Dodge City, KS Lawyers Up After Lone Polling Site is Moved Out of Dodge

Canary. Photo by 4028mdk09.

“A former George W. Bush White House official who was found by the Inspector General to have lied to Congress and violated federal law when hiring for the Department of Justice’s Civil Rights Division has been hired as outside counsel by Ford County and the Ford County Clerk’s Office. Why? To handle the ongoing controversy surrounding the removal of a lone polling location from the Hispanic majority city of Dodge City, Kansas,” Law & Crime reported Monday.

According to The Wichita Eagle, the iconic Dodge City “located 160 miles (257 kilometers) west of Wichita has only one polling site for its 27,000 residents,” which has been located at a local civic center “just blocks from the local country club – in the wealthy, white part of town” since 2002. Until then, Dodge City had multiple locations.

Dodge City is one of Kansas’ only majority-minority counties whose population is now recorded at 60 percent Hispanic.

“The Republican Party officials insist their hands are tied.”

The city’s lone polling location has been handling 13,00 voters per site “compared to an average of 1,200 voters per site at other locations” within the state, according to the Kansas ACLU executive director Micah Kubic.

Democrat Party chairman of Ford county Johnny Dunlap said their database of Hispanic turnout “during non-presidential elections is just 17 percent compared to 61 percent” of whites in 2014, which is well below the 27 percent national average for that year. Dunlap said that 27 percent “in itself was low for the country according to the Pew Research Center.”

The single voting site instituted over the past decade at the Civic Center has flaws, but the replacement single voting location for the Nov. 6 general election – the Western State Bank Expo Center south of Dodge City – is worse.

Freight trains bisecting the city could keep people from reaching the polls, and “meaningful notice” has not been provided in either English or Spanish to adequately inform voters of the change in polling location, according to an ACLU of Kansas email to Cox.

The Hutchinson News; Oct 14 2018

Law & Crime reports that Bryan Caskey, the Kansas Elections Director, “who was appointed by and works directly under [Kris] Kobach’s authority, said the county had to move the polling location due to construction in the area.”

For background on Kris Koback see TNB here, here, here, and here.

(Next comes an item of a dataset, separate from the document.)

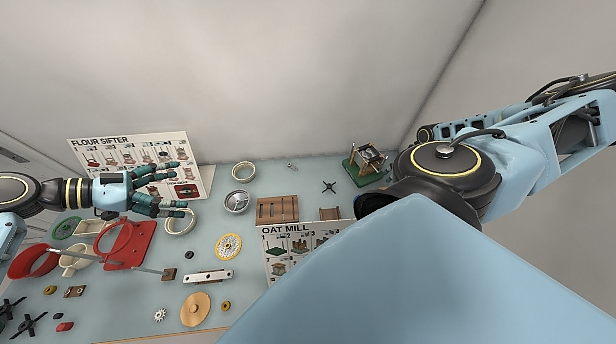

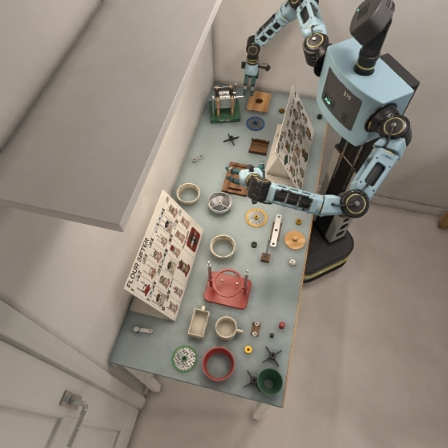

According to Dunlap, when he contacted Debbie Cox to try to get her to increase locations, she “flatly refused,” saying that “it wasn’t in her budget.” Dunlap alleges this is all purposeful. Cox, as County Clerk, “makes her own budget.”

Since the ACLU has stepped in Kubic said they have done what Cox should have and contacted School Superintendent Dr. Fred Dierksen “about using additional school buildings” for voting locations. At this point, it doesn’t appear to be an option for voters at this time.

In a statement made Friday, Kubic said that despite Cox “declining” to meet with them, they were “pleased to learn” that “Cox has begun addressing some of her constituent’s concerns by notifying Dodge City residents of the location of the new polling site and suddenly offering free Election Day bus rides.” People are required to call ahead to “schedule a ride” and the rides are only available “on a first-come/first-served basis.”

Monday, the Dodge City Daily Globe reports that, “with a pending American Civil Liberties Union lawsuit, Ford County and the Ford County Clerk’s Office has found outside counsel,” according to J.D. Gilbert, Ford County Administrator, and that “all related media requests” will be referred to “Bradley Schlozman an attorney with the Hinkle Law Firm in Wichita, Kansas.”

Schlozman was at the center of a controversy of his own making back in the early 2000s, when some of his emails came under the scrutiny of Congress. He was a person who hired for positions at the Civil Rights Division. From CBS News at the time:

Schlozman evidently made no secret of his agenda in personnel matters. Andrew Lelling, a former counsel to Boyd, told investigators that Schlozman “was always very unapologetically clear about the kind of people he wanted hired into the Department. … [H]e want[ed] people in the Department who [were] conservative on the legal issues, maybe conservative period.”

In e-mails Schlozman would make frequent use of descriptions like “real American,” “right-thinking American,” “fine young [A]mericans,” and being “a member of the team” to refer to conservative applicants and attorneys. Conversely, applicants or attorneys who were viewed as not conservative would be described as “commies,” “libs,” “pinkos,” “not one of us,” “not on the team,” and “adherents of Mao’s little red book.” He said one attorney was “a Democrat in hiding and is not going to hide in my Appellate Section.”

In another email from 2003, he reportedly said “My tentative plans are to gerrymander all of those crazy libs rights out of the section.”

Law & Crime

Schlozman did not respond back to Law & Crime’s request for a comment.